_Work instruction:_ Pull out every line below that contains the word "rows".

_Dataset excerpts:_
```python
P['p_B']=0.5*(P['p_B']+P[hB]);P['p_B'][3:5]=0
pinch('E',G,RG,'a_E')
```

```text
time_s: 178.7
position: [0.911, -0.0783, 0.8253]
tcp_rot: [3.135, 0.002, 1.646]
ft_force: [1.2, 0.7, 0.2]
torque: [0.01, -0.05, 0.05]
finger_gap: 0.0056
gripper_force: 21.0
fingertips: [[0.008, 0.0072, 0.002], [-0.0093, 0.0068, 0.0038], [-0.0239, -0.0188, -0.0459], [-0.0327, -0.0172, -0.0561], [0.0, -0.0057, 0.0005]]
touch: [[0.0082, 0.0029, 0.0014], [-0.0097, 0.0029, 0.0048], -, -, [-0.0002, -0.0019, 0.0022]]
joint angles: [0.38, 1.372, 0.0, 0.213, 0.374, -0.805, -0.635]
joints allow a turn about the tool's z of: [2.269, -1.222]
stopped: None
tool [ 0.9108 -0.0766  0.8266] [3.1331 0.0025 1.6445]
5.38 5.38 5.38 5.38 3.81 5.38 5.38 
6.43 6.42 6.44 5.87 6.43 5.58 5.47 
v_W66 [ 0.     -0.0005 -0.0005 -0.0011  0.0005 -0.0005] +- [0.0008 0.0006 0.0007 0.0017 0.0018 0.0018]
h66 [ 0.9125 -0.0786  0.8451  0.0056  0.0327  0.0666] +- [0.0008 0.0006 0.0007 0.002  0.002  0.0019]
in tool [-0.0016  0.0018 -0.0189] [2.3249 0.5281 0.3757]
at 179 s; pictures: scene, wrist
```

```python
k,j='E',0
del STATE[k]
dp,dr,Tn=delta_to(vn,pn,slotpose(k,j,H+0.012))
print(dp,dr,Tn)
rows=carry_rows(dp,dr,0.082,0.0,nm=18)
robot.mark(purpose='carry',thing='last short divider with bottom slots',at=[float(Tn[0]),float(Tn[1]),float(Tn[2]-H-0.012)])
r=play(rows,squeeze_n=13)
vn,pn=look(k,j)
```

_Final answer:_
rows=carry_rows(dp,dr,0.082,0.0,nm=18)
r=play(rows,squeeze_n=13)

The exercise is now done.